Project Canterbury

Locust Street Letters

By Frank Lawrence Vernon

Philadelphia: St. Mark's Church, Locust Street.


ST. MARK'S, PHILADELPHIA.

THE FOURTH SUNDAY IN LENT, 1938.

MY DEAR PEOPLE:

This Fourth Sunday in Lent marks Mid-Lent. It is called Refreshment Sunday. The Gospel for the day records the miraculous feeding of the five thousand. This is the note of refreshment. The Epistle ends with, "So then brethren, we are not children of the bondwoman, but of the free." Here we have the note of freedom. The Collect is a prayer for comfort. These are the encouragements sent to us, to inspire us with perseverance. Refreshment, freedom, comfort are welcome words for meditation.

Refreshment. A great multitude had followed Our Lord up into a mountain. Our Lord had taken His disciples with Him, seeking retirement and rest. But the multitude had followed Him because they saw His miracles which He did on them that were diseased. "When Jesus then lifted up His eyes and saw a great company come unto Him, He saith unto Philip, whence shall we buy bread that they may eat? And this He said to prove him: for he himself knew what he would do." We know what He did. He fed them miraculously.

As we read the whole chapter, the Sixth of Saint John, we see that the miracle served as a preparation for the instruction on the living bread. "I am the living bread which came down from heaven: if any man eat of this bread, he shall live forever: and the bread that I will give is my flesh, which I will give for the life of the world."

Our minds turn from the scene on the mountain to the familiar scene of a modern church. We recall the picture of the Altar, and the people kneeling be-fore it. We have our place in this company. Like the ancient multitude we moderns have our longings. But we know what the ancients did not know.

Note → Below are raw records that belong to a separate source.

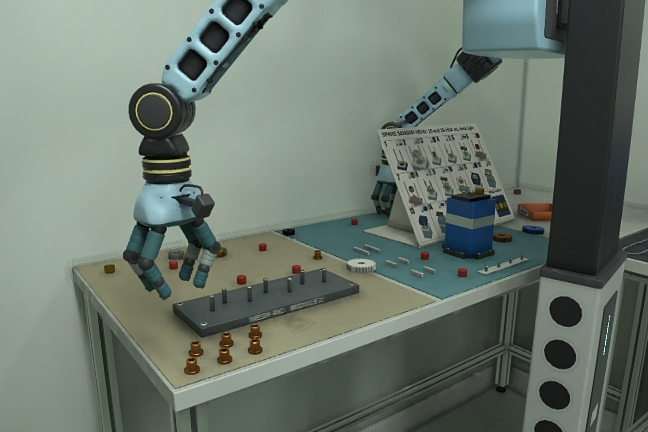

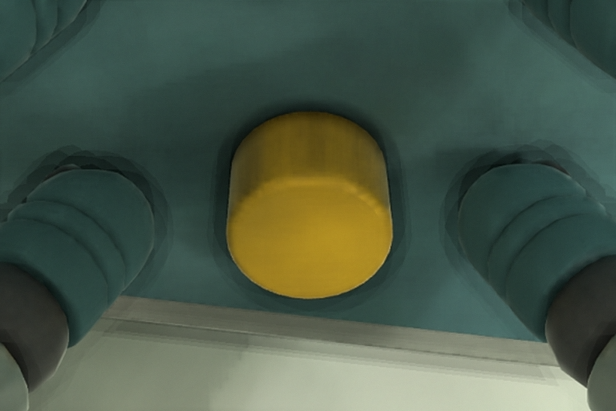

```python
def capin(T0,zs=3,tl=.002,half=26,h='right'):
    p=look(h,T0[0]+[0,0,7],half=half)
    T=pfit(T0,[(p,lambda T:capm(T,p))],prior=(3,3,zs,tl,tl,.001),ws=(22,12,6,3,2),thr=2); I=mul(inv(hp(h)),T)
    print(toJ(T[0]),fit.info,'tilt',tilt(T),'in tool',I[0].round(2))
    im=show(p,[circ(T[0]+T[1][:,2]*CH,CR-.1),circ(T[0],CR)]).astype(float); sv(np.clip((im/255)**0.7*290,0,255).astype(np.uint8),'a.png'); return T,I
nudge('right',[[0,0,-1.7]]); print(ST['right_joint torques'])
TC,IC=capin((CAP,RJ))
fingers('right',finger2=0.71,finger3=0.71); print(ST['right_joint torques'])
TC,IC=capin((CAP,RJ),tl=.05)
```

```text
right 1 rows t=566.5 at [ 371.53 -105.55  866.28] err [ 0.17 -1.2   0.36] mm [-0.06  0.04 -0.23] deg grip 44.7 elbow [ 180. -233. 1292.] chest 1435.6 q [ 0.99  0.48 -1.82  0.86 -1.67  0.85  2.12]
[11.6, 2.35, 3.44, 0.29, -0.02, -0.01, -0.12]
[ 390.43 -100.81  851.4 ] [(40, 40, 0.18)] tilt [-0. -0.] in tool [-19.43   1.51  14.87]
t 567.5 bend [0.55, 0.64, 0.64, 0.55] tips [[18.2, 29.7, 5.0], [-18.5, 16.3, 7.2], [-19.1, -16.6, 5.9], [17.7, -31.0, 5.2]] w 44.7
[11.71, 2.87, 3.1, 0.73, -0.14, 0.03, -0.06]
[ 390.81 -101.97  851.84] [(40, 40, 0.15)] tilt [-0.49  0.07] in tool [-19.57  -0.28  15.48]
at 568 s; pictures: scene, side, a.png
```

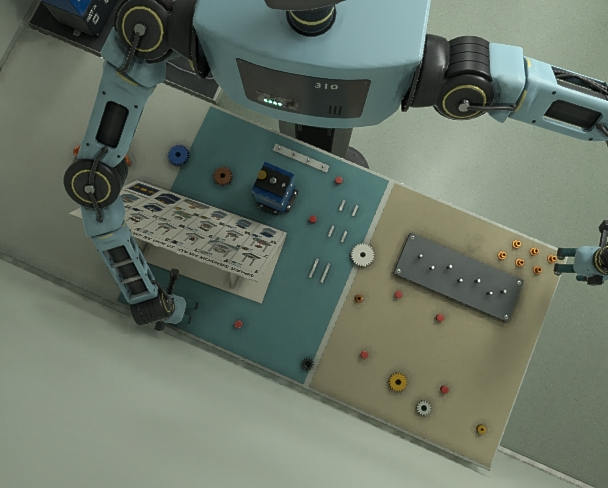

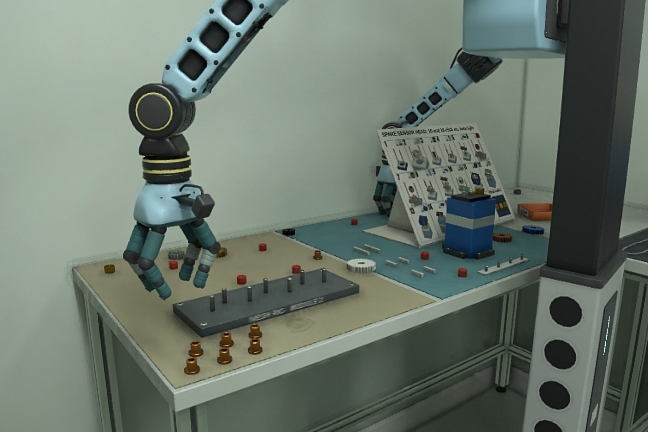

We know about the super-substantial bread, the spiritual food of the most precious Body and Blood of our Saviour Jesus Christ. We have found out for ourselves the miraculous refreshment which Our Lord gives in Holy Communion to all who travail and are heavy laden. As we remember the years since our first Communion, we may make a long list of refreshments for which we most heartily thank Our Lord.

Freedom. We know something about freedom also. We have fought our battles for freedom in many a fierce temptation. We have become well convinced that "we wrestle not against flesh and blood, but against principalities, against powers, against the rulers of the darkness of this world, against spiritual wickedness in high places."

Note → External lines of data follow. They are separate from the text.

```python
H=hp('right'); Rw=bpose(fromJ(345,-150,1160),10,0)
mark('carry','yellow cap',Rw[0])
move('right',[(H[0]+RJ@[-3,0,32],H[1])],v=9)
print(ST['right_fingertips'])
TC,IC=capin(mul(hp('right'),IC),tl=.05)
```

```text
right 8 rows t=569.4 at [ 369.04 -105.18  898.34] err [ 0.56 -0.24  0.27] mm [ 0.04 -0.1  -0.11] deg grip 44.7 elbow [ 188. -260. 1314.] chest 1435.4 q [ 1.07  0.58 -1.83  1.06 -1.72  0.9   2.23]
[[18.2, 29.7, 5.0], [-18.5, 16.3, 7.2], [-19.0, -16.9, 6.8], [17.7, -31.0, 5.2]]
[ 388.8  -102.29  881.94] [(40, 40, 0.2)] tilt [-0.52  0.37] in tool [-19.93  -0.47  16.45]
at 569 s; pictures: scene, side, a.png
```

We have wondered often in a puzzled, confused, frightened state of mind, how and why the pressures brought upon us were so relentless. How much has been due to heredity? Is environment inescapable? Is temperament unconquerable? Must we really be bondservants? Is there anywhere an obtainable freedom, at some price, at any price? It may be that most of you, or many of you, have never been driven to this extremity. But believe me there are many, more perhaps that you know, who have been driven as far. To them, wherever they are, the Epistle for this day rings out the battle cry of freedom. "Brethren we are not the children of the bondwoman, but of the free." The glorious liberty of the children of God is ours. That liberty was bought upon a hill called Calvary.

Comfort. We have learned the meaning of this word. How long did it take to learn that comfort does not mean minimizing tribulations but the giving of strength to bear them? A long time perhaps. So long that we may say that it has taken a life time.

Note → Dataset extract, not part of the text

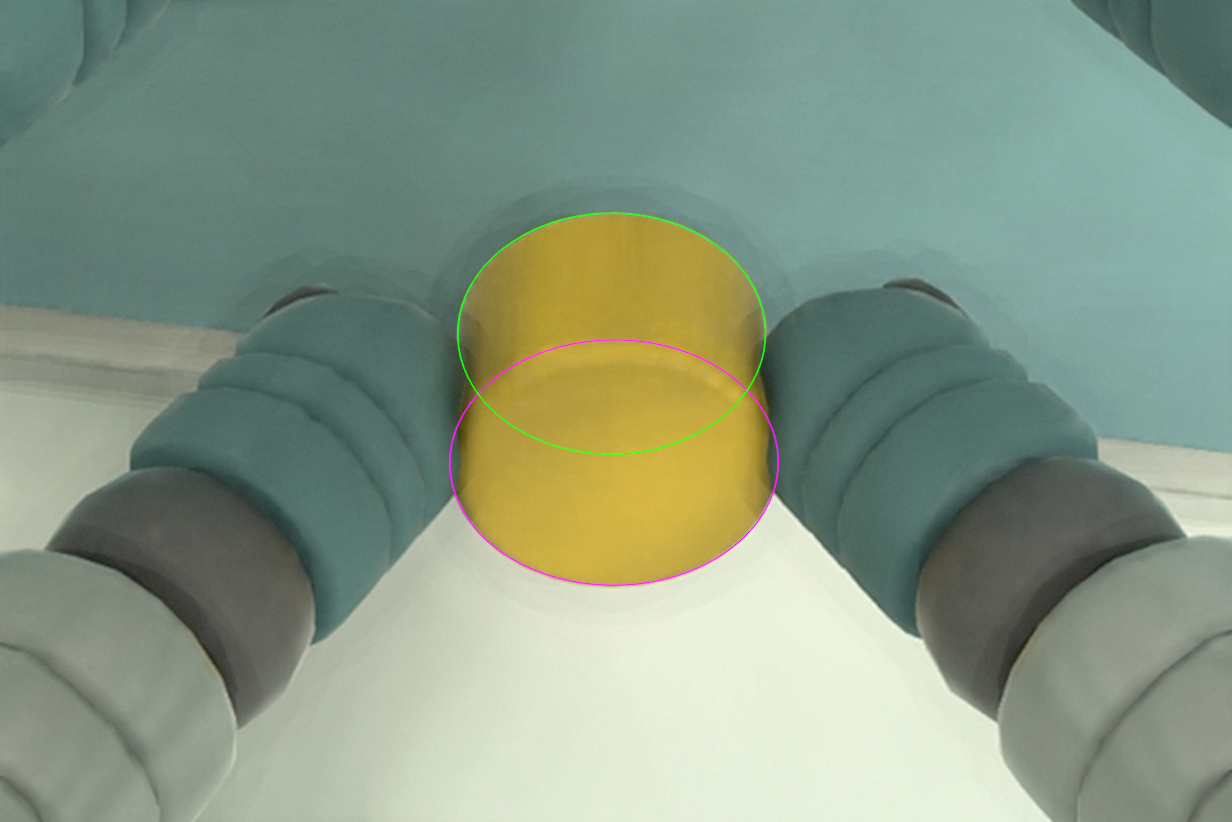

The tribulations referred to in the Collect are the tribulations of penitents. The penitent has begun to lament his sins worthily and to acknowledge his wretchedness, when he acknowledges that he deserves to be punished. He has begun to have the faith which is the complement of repentance, when he turns to God and prays for strength to make use of all tribulations as means of expiation and reparation.

It is at this point that he is mercifully relieved. With strength through grace he is enabled to suffer the loss of all things, that he may win Christ. He has become a joyful penitent. He has found refreshment, freedom and comfort.